Cis-acting sequences and secondary structures in untranslated regions of duck Tembusu virus RNA are important for cap-independent translation and viral proliferation.

Duck Tembusu virus (DTMUV; genus Flavivirus) is a causative agent of duck egg drop syndrome and has zoonotic potential. The positive strand RNA genomes of flaviviruses are commonly translated in a cap-dependent manner. However, Dengue and Zika viruses also exhibit cap-independent translation. In this study, we show that RNAs containing 5' and 3' untranslated regions (UTRs) of DTMUV, mosquito-borne Tembusu virus (TMUV) and Japanese encephalitis virus can be translated in a cap-independent manner in mammalian, avian and mosquito cells. The ability of the 5'UTRs of flaviviruses to direct the translation of a second open reading frame in bicistronic RNAs was much lower than that observed for internal ribosome entry site (IRES) encephalomyocarditis virus, indicating a lack of substantial IRES activity. Instead, cap-independent translation of DTMUV RNA was dependent on the presence of a 3'UTR, RNA secondary structures located in both UTRs and specific RNA sequences.
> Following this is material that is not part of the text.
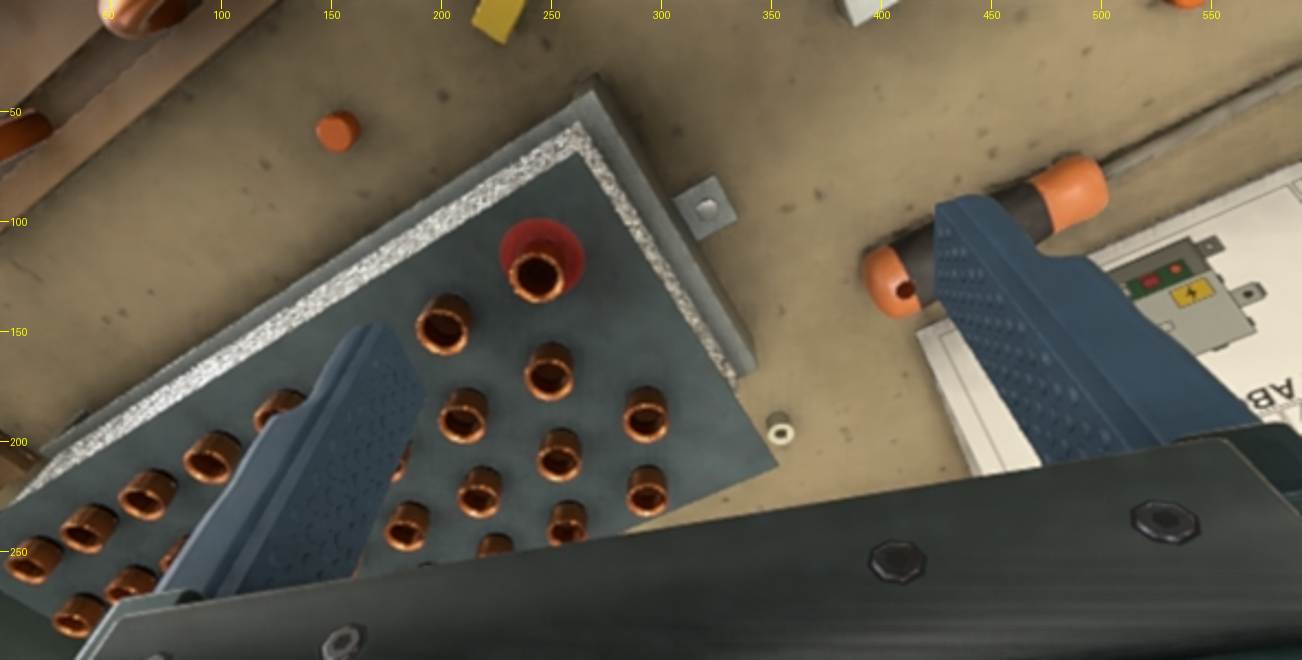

Mutations inhibiting cap-independent translation decreased DTMUV proliferation in vitro and delayed, but did not prevent, the death of infected duck embryos. Thus, the 5' and 3'UTRs of DTMUV enable this virus to use a cap- and IRES-independent RNA genome translation strategy that is important for its propagation and virulence.IMPORTANCE Genus Flavivirus includes major human pathogens as well as animal-infecting viruses with zoonotic potential. In order to counteract the threats these viruses represent, it is important to understand their basic biology, to develop universal attenuation strategies. Here we demonstrated that five different flaviviruses use cap-independent translation, indicating that this phenomenon is probably general for all members of the genus. The mechanism used for flavivirus cap-independent translation was found to be different from that of IRES mediated translation and dependent both on 5' and 3'UTRs that act in cis. As cap-independent translation was also observed in mosquito cells, its role in flavivirus infection is unlikely limited to the evasion of consequences of the shutoff of host translation. We found that the inhibition of cap-independent translation results in decrease viral proliferation, indicating that this strategy could be applied to produce attenuated variants of flaviviruses as potential vaccine candidates.